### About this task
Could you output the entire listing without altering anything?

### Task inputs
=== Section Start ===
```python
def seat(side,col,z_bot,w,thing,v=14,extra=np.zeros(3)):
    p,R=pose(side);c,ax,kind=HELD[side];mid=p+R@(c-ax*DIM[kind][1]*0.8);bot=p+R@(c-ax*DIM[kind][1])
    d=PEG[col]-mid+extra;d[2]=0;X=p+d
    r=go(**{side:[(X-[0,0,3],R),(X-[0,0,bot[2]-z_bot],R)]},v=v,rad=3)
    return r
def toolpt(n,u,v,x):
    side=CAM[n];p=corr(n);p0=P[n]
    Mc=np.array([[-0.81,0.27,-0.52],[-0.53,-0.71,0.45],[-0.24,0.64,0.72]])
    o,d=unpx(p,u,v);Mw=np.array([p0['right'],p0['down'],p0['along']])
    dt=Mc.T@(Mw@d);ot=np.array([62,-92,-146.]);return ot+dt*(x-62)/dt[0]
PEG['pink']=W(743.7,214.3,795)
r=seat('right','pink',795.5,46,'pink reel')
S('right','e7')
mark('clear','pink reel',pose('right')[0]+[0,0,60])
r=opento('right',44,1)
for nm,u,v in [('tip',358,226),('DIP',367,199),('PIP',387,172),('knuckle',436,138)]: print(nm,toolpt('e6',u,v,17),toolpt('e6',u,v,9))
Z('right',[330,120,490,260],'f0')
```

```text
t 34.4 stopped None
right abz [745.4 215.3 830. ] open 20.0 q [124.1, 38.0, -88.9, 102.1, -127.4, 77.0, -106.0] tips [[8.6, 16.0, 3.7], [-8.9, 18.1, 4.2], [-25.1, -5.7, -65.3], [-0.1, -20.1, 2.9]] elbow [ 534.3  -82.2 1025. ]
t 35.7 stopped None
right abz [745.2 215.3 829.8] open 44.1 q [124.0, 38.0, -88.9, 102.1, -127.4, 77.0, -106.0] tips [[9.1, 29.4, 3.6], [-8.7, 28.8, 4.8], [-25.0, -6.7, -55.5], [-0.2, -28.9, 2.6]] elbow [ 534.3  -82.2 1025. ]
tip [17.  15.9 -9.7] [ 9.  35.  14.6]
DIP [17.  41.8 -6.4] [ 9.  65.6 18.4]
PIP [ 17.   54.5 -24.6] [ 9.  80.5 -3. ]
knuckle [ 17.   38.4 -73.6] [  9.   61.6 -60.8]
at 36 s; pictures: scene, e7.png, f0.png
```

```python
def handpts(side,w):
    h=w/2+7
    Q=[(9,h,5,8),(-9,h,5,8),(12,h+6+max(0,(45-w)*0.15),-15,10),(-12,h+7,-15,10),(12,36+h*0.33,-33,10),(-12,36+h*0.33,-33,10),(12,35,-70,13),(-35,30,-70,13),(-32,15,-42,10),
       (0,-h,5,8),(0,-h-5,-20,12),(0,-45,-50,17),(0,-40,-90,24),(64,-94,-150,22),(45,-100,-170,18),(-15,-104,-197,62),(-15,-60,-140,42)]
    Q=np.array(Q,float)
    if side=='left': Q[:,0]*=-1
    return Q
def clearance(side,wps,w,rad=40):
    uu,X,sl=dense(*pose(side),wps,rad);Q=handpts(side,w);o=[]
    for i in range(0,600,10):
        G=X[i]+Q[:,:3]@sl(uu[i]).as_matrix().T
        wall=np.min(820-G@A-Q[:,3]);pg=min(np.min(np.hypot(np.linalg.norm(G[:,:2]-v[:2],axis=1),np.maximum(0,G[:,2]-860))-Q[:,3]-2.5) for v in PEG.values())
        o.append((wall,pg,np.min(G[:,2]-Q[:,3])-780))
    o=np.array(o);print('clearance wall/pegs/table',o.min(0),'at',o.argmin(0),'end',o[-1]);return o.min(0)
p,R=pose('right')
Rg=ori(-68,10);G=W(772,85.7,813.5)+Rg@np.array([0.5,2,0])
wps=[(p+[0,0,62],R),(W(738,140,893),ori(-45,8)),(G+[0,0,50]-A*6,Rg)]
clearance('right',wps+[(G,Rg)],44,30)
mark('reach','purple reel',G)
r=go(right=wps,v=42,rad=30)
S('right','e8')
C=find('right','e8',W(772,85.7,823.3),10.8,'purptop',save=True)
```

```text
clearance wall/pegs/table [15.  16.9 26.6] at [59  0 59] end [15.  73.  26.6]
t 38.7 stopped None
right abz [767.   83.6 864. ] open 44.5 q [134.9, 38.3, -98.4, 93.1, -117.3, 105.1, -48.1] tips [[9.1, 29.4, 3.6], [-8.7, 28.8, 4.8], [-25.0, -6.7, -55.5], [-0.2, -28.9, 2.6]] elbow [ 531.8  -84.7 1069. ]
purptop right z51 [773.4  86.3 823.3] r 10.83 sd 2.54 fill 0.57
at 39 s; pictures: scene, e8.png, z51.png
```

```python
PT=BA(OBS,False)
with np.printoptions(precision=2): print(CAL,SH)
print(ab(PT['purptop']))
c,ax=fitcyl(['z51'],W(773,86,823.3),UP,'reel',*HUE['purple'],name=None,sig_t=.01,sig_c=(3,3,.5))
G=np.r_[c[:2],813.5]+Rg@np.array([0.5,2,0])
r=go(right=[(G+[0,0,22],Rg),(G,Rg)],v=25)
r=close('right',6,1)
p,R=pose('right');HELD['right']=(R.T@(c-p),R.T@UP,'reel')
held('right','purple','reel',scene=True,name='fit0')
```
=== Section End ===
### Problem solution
```python
def seat(side,col,z_bot,w,thing,v=14,extra=np.zeros(3)):
    p,R=pose(side);c,ax,kind=HELD[side];mid=p+R@(c-ax*DIM[kind][1]*0.8);bot=p+R@(c-ax*DIM[kind][1])
    d=PEG[col]-mid+extra;d[2]=0;X=p+d
    r=go(**{side:[(X-[0,0,3],R),(X-[0,0,bot[2]-z_bot],R)]},v=v,rad=3)
    return r
def toolpt(n,u,v,x):
    side=CAM[n];p=corr(n);p0=P[n]
    Mc=np.array([[-0.81,0.27,-0.52],[-0.53,-0.71,0.45],[-0.24,0.64,0.72]])
    o,d=unpx(p,u,v);Mw=np.array([p0['right'],p0['down'],p0['along']])
    dt=Mc.T@(Mw@d);ot=np.array([62,-92,-146.]);return ot+dt*(x-62)/dt[0]
PEG['pink']=W(743.7,214.3,795)
r=seat('right','pink',795.5,46,'pink reel')
S('right','e7')
mark('clear','pink reel',pose('right')[0]+[0,0,60])
r=opento('right',44,1)
for nm,u,v in [('tip',358,226),('DIP',367,199),('PIP',387,172),('knuckle',436,138)]: print(nm,toolpt('e6',u,v,17),toolpt('e6',u,v,9))
Z('right',[330,120,490,260],'f0')
```

```text
t 34.4 stopped None
right abz [745.4 215.3 830. ] open 20.0 q [124.1, 38.0, -88.9, 102.1, -127.4, 77.0, -106.0] tips [[8.6, 16.0, 3.7], [-8.9, 18.1, 4.2], [-25.1, -5.7, -65.3], [-0.1, -20.1, 2.9]] elbow [ 534.3  -82.2 1025. ]
t 35.7 stopped None
right abz [745.2 215.3 829.8] open 44.1 q [124.0, 38.0, -88.9, 102.1, -127.4, 77.0, -106.0] tips [[9.1, 29.4, 3.6], [-8.7, 28.8, 4.8], [-25.0, -6.7, -55.5], [-0.2, -28.9, 2.6]] elbow [ 534.3  -82.2 1025. ]
tip [17.  15.9 -9.7] [ 9.  35.  14.6]
DIP [17.  41.8 -6.4] [ 9.  65.6 18.4]
PIP [ 17.   54.5 -24.6] [ 9.  80.5 -3. ]
knuckle [ 17.   38.4 -73.6] [  9.   61.6 -60.8]
at 36 s; pictures: scene, e7.png, f0.png
```

```python
def handpts(side,w):
    h=w/2+7
    Q=[(9,h,5,8),(-9,h,5,8),(12,h+6+max(0,(45-w)*0.15),-15,10),(-12,h+7,-15,10),(12,36+h*0.33,-33,10),(-12,36+h*0.33,-33,10),(12,35,-70,13),(-35,30,-70,13),(-32,15,-42,10),
       (0,-h,5,8),(0,-h-5,-20,12),(0,-45,-50,17),(0,-40,-90,24),(64,-94,-150,22),(45,-100,-170,18),(-15,-104,-197,62),(-15,-60,-140,42)]
    Q=np.array(Q,float)
    if side=='left': Q[:,0]*=-1
    return Q
def clearance(side,wps,w,rad=40):
    uu,X,sl=dense(*pose(side),wps,rad);Q=handpts(side,w);o=[]
    for i in range(0,600,10):
        G=X[i]+Q[:,:3]@sl(uu[i]).as_matrix().T
        wall=np.min(820-G@A-Q[:,3]);pg=min(np.min(np.hypot(np.linalg.norm(G[:,:2]-v[:2],axis=1),np.maximum(0,G[:,2]-860))-Q[:,3]-2.5) for v in PEG.values())
        o.append((wall,pg,np.min(G[:,2]-Q[:,3])-780))
    o=np.array(o);print('clearance wall/pegs/table',o.min(0),'at',o.argmin(0),'end',o[-1]);return o.min(0)
p,R=pose('right')
Rg=ori(-68,10);G=W(772,85.7,813.5)+Rg@np.array([0.5,2,0])
wps=[(p+[0,0,62],R),(W(738,140,893),ori(-45,8)),(G+[0,0,50]-A*6,Rg)]
clearance('right',wps+[(G,Rg)],44,30)
mark('reach','purple reel',G)
r=go(right=wps,v=42,rad=30)
S('right','e8')
C=find('right','e8',W(772,85.7,823.3),10.8,'purptop',save=True)
```

```text
clearance wall/pegs/table [15.  16.9 26.6] at [59  0 59] end [15.  73.  26.6]
t 38.7 stopped None
right abz [767.   83.6 864. ] open 44.5 q [134.9, 38.3, -98.4, 93.1, -117.3, 105.1, -48.1] tips [[9.1, 29.4, 3.6], [-8.7, 28.8, 4.8], [-25.0, -6.7, -55.5], [-0.2, -28.9, 2.6]] elbow [ 531.8  -84.7 1069. ]
purptop right z51 [773.4  86.3 823.3] r 10.83 sd 2.54 fill 0.57
at 39 s; pictures: scene, e8.png, z51.png
```

```python
PT=BA(OBS,False)
with np.printoptions(precision=2): print(CAL,SH)
print(ab(PT['purptop']))
c,ax=fitcyl(['z51'],W(773,86,823.3),UP,'reel',*HUE['purple'],name=None,sig_t=.01,sig_c=(3,3,.5))
G=np.r_[c[:2],813.5]+Rg@np.array([0.5,2,0])
r=go(right=[(G+[0,0,22],Rg),(G,Rg)],v=25)
r=close('right',6,1)
p,R=pose('right');HELD['right']=(R.T@(c-p),R.T@UP,'reel')
held('right','purple','reel',scene=True,name='fit0')
```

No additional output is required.